Cardinal Parolin asked Vatican bank for loan to exit troubling London realty deal

Parolin, the Vatican’s secretary of state, said he intended to use the loan to pay off a mortgage on the property that was weighing heavily on the Vatican coffers.

FILE - The Vatican secretary of state Cardinal Pietro Parolin attends at the 150th anniversary of the arrival of Catholic missionaries in China from an Italian religious order meeting, in Milan, Italy, Saturday, Oct. 3, 2020. (AP Photo/Antonio Calanni)

VATICAN CITY (RNS) — Cardinal Pietro Parolin, the second-highest-ranking official at the Vatican, requested a loan two years ago from the Vatican Bank, also referred to as the IOR, or Institute of Religious Works, hoping to buy a high-priced property in London currently at the center of the institution’s financial scandals, calling it “a valid investment,” according to a letter leaked to the Italian newspaper Domani.

The letter, dated March 4, 2019, represents the first time Parolin’s name has been linked to the troublesome London deal. Speaking to reporters in October of that year, Parolin referred to the London investment as “rather opaque,” while promising that the Vatican was making every effort “to clear it up.”

He made no mention at the time of the loan, which was not ultimately approved. Instead, in June 2019, Gian Franco Mammì, the director general of IOR, halted the loan request and filed a complaint to the Vatican’s promoter of justice, bringing media scrutiny to the London deal.


There is no indication that Parolin is accused of any wrongdoing. 

In the letter, Parolin asked for a loan of 150 million euros from the Vatican Bank. Parolin, the Vatican’s secretary of state, said he intended to use the loan to pay off a mortgage on the property that was weighing heavily on the Vatican coffers.

The letter, sent to IOR’s president, Jean-Baptiste de Franssu, claimed that the “valid investments” made in foreign countries by the Vatican’s Secretariat of State required “confidentiality,” according to the paper’s report.
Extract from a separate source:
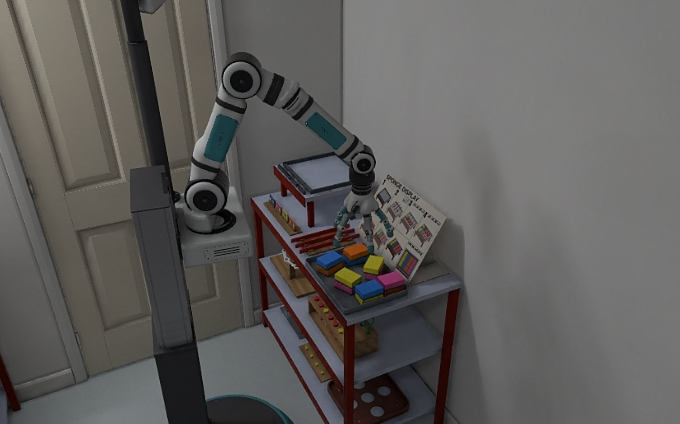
Parolin wrote that due to the market trends at the time, he could not take the money from his own department and needed cash from another source.

“For this reason, we ask this institute to provide a loan of 150 million euros in the short term,” the letter reads, according to the article written by Vatican reporter Emiliano Fittipaldi.
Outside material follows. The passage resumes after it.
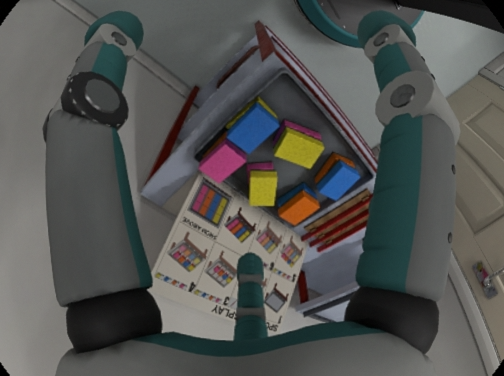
According to the leaked letter, Parolin offered his “gratitude” to the Vatican Bank if it approved the request.

Archbishop Edgar Pena Parra, second in command at the Secretariat of State, also sent two letters to IOR requesting the loan. 
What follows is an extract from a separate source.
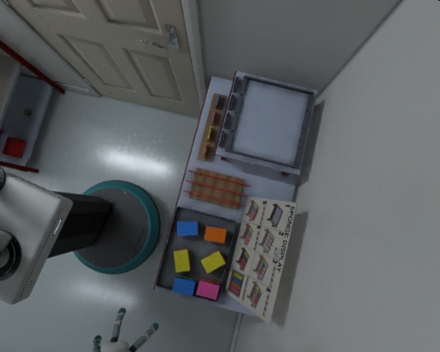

A recent papal decree stripped the Vatican Secretariat of State of all its financial assets, which will be centralized under the Administration of the Patrimony of the Holy See, or APSA, led by Archbishop Nunzio Galantino. Media reports had previously suggested that a part of the money used in the London deal came from Peter’s Pence, a global fund dedicated to the pope’s charitable actions and until recently controlled by the Secretariat of State.


In 2014, the Vatican’s Secretariat of State invested roughly $200 million held in Swiss bank accounts to purchase a minority stake in a deal aimed at transforming a building in London’s Chelsea district into luxury apartments.

The building belonged to Italian investor Raffaele Mincione, who had purchased it in 2012 for about $170 million. Mincione also owned a Luxembourg-based fund called Athena Capital, where the Vatican money was transferred.

The deal ended up being a major loss for the Vatican, but Mincione made a substantial profit, according to the Financial Times. Other Italian entrepreneurs, such as Gianluigi Torzi and Luciano Capaldo, also participated in the deal.

The fallout wreaked havoc in the tenuous power balances inside the Vatican walls, resulting in the defenestration of Tommaso di Ruzza and Renee Bruelhard, who ran the Financial Information Authority, the Vatican anti-money laundering agency. Five other Vatican employees were suspended in October 2019 after their offices were raided by Vatican police.

The largest head to fall because of the London affair was that of Cardinal Angelo Becciu, who was stripped of his cardinal rights by Pope Francis last September and removed from his roles within the Vatican.